I will be going to see the specialist at some point in the next few weeks, so I will of course give you an update after that appointment, but as of right now things could be going more perfect with this baby's development. Thank you all so much for all your prayers. I can't tell you enough how much they mean to me. Honestly, what nicer thing can you do for a person other than lift them up in prayer? I can't think of one. And also, thank you all for being so genuinely excited and happy for us. It makes my heart smile to read your sweet words of congratulations. God is good, in spite of our circumstances in life; whether good or bad, happy or sad, how we want things to be or if things are the opposite of how we want them to be, God is still good. But we are full of praise that He has chosen to grant us such a wonderful blessing. Praise the Lord!

Tuesday, August 11, 2009

Our Big News

We're expecting!

Tuesday, July 28, 2009

It's almost midnight. I've been lying in bed for an hour now and should have been asleep a long time ago. Today was a great day, so I am surprised that tonight as I lay in bed my mind wandered to the "what if" area. That is a forbidden area that I try to not visit very frequently No good ever seems to come of it. It always ends the same; a box of tissues and me asking the same questions that God has already been so gracious to answer for me, even though He wasn't required to. As soon as I see myself heading in that direction I always try to change the course. But tonight my mind wandered there slowly, decieving my heart in the process, and before I knew it I was lying there missing Treyson more than I have in months. I am at peace with all aspects of Treyson's story, and the majority of the time I see his life as a special and unique gift from God, and inspite of the outcome, he was a blessing that I was so unworthy to have received.
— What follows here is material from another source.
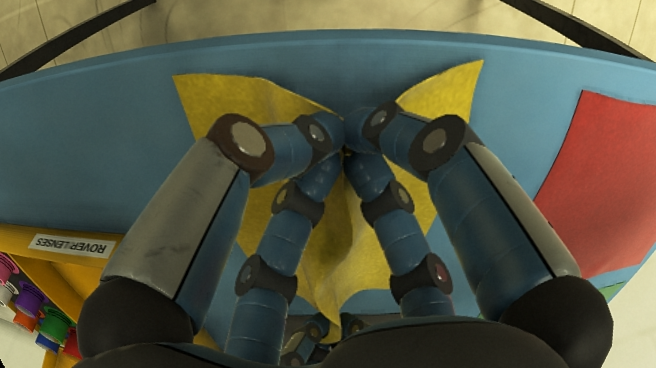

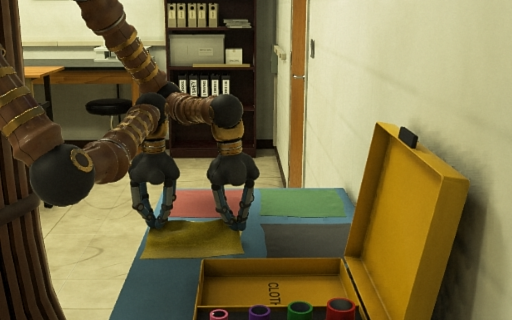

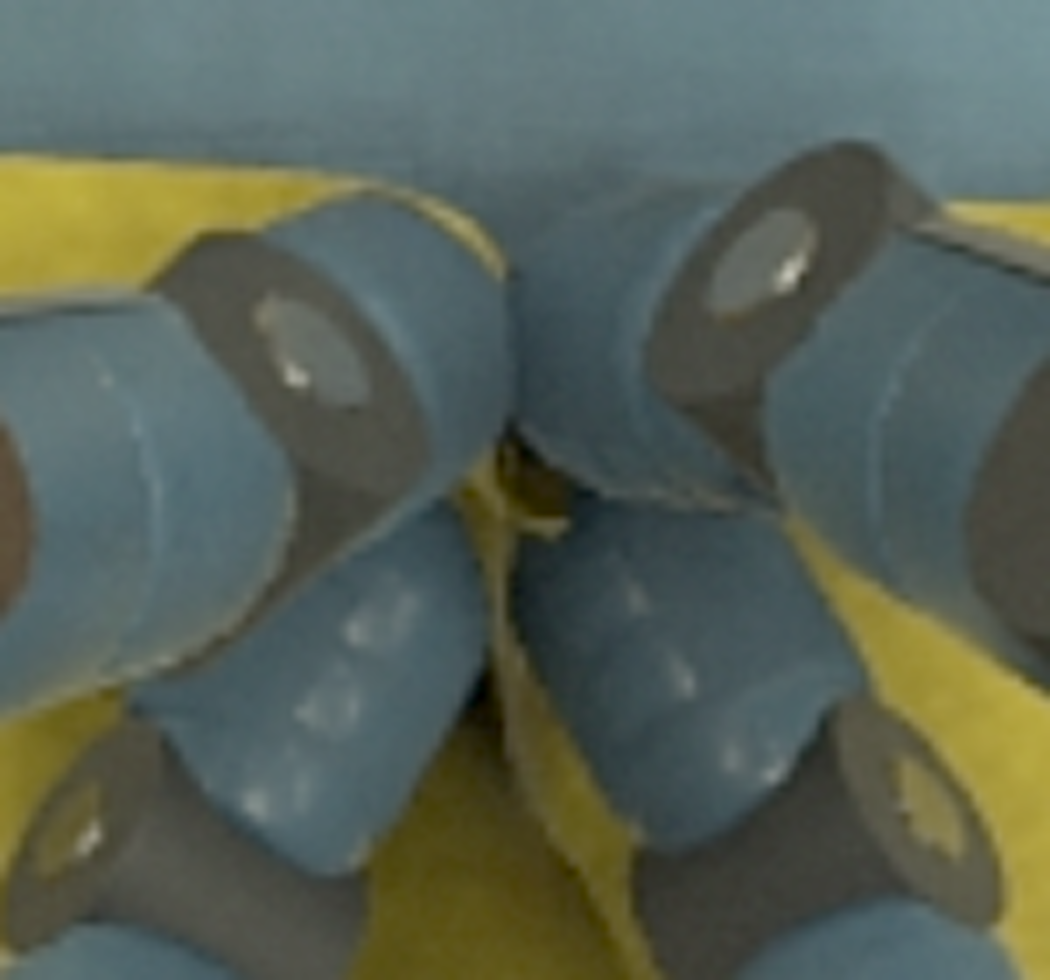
But tonight I feel greedy. I know, that given the opportunity, Treyson wouldn't change the outcome of his life. He is perfect and living in perfection with Jesus at this very moment. He wouldn't come back here, even if he could. But tonight I want to change things. I want him back. I want to hold him. I want him here. Now.

He would be 13 months old right now if he were still alive. Just starting to walk and talk and discover the world in a whole new way. I feel cheated that I'm not getting to experience this. I'm not getting to watch him learn and grow. I'm not getting to love him here on earth like I feel like I should. I know that God doesn't make mistakes, and I in no way do I think that He is to blame. I just really really miss my baby. I would give anything to be able to hold him again, even for just a minute, and tonight it is breaking my heart that I can't.